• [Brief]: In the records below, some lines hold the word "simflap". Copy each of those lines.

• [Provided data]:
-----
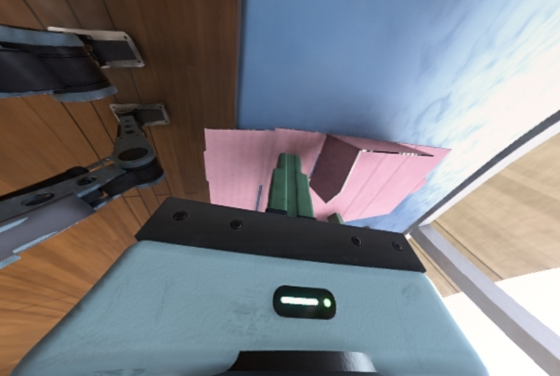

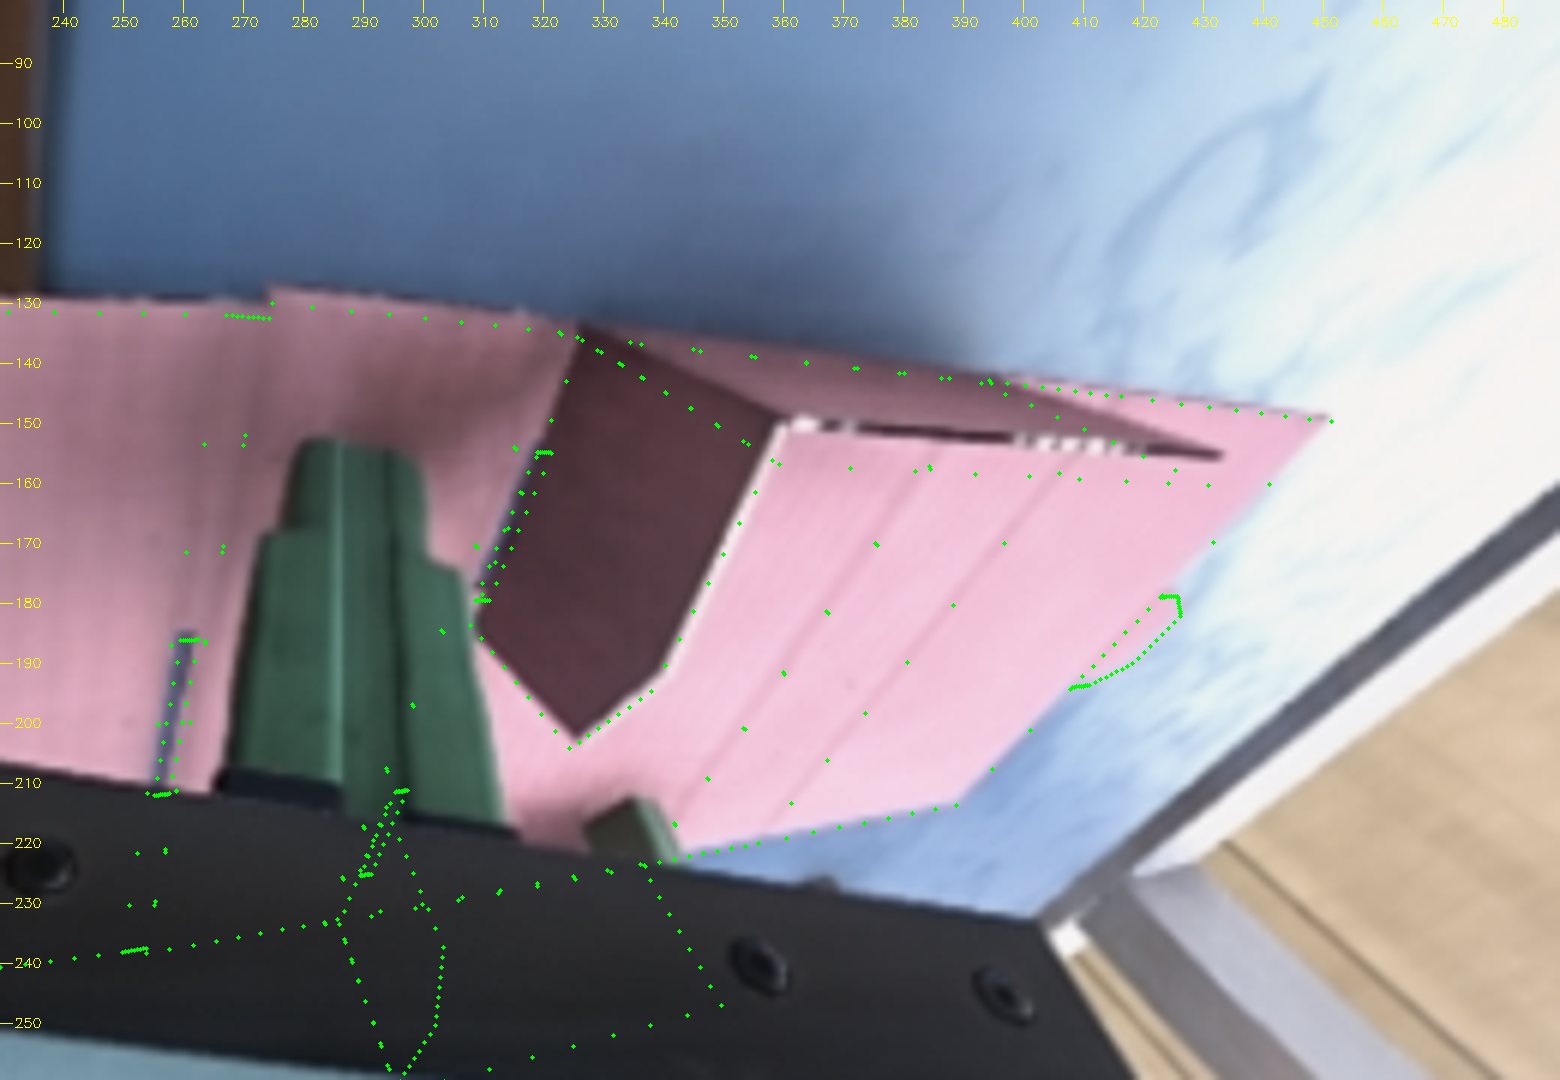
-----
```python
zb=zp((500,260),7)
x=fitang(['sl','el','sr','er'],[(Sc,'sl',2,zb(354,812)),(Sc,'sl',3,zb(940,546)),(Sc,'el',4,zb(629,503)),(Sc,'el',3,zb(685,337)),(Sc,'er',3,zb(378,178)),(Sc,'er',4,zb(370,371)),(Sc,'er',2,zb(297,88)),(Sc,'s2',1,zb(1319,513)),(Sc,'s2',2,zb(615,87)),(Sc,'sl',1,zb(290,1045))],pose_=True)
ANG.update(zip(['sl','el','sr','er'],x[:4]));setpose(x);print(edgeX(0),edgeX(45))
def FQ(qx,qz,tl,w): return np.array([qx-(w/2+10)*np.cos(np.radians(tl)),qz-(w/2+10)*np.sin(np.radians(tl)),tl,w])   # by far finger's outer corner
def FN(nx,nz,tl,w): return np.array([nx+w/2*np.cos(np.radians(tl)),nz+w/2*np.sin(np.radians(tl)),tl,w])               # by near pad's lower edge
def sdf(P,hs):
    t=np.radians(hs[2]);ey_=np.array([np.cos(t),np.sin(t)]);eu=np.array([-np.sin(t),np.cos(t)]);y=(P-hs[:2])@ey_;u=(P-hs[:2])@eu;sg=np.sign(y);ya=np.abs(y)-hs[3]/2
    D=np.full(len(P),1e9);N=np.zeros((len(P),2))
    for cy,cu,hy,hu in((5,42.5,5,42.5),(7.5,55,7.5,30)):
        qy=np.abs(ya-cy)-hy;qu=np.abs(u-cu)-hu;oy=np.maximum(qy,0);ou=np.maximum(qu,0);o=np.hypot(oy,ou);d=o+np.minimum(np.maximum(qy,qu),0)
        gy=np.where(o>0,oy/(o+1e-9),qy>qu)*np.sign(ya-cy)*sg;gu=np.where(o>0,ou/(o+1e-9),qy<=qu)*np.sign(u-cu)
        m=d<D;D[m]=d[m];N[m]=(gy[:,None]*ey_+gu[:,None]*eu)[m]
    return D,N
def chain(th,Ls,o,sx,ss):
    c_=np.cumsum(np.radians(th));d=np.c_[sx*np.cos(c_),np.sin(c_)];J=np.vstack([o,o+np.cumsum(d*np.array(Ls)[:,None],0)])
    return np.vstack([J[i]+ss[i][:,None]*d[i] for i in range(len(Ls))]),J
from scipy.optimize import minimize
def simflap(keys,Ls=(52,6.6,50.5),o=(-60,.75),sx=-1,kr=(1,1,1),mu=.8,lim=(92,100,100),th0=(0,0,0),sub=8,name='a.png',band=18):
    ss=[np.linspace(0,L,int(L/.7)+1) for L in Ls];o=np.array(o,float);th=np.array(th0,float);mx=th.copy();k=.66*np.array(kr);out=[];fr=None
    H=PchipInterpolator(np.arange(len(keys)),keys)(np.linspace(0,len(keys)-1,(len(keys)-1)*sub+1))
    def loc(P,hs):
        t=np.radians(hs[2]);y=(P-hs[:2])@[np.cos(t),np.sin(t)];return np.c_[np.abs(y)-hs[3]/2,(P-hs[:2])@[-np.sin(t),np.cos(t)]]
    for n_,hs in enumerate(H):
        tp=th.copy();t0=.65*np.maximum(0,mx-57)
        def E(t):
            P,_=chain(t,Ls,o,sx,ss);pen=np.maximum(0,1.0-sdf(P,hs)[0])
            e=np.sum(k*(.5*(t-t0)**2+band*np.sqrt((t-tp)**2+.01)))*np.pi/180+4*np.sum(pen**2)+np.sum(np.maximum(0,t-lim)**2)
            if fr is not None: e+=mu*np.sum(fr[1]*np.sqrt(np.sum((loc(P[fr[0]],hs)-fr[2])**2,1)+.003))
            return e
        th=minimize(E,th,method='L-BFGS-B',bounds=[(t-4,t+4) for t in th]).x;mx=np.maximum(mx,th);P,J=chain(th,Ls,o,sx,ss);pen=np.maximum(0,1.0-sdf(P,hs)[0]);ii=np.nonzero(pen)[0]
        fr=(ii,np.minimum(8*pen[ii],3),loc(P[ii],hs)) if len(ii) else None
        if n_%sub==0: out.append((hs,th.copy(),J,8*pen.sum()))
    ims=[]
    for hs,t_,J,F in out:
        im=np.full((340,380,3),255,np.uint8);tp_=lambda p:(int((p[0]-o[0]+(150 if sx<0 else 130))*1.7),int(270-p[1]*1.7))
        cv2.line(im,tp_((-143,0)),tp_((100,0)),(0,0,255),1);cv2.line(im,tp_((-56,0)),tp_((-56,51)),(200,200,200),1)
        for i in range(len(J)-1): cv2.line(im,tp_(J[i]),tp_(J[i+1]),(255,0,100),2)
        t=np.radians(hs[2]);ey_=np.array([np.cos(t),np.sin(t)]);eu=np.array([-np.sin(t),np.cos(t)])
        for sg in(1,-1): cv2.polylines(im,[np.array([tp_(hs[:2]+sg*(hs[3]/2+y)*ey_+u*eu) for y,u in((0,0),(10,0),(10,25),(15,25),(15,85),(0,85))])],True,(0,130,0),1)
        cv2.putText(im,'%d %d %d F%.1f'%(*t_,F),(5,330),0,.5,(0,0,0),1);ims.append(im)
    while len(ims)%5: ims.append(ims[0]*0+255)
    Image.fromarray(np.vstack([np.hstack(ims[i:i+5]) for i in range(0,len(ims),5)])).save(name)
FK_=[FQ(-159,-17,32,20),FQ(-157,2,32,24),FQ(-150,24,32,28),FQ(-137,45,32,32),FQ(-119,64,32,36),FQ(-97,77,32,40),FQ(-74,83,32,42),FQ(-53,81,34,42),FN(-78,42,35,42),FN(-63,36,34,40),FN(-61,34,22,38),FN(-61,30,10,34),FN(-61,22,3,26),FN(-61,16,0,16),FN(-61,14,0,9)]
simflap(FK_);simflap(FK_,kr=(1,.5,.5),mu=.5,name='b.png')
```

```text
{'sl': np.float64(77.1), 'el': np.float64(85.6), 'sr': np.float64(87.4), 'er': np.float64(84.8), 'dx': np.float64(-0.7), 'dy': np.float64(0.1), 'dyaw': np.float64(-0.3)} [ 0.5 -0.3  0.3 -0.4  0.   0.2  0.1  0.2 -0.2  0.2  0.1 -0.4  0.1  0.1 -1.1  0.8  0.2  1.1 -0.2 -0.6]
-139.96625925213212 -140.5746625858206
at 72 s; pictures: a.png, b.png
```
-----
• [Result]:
def simflap(keys,Ls=(52,6.6,50.5),o=(-60,.75),sx=-1,kr=(1,1,1),mu=.8,lim=(92,100,100),th0=(0,0,0),sub=8,name='a.png',band=18):
simflap(FK_);simflap(FK_,kr=(1,.5,.5),mu=.5,name='b.png')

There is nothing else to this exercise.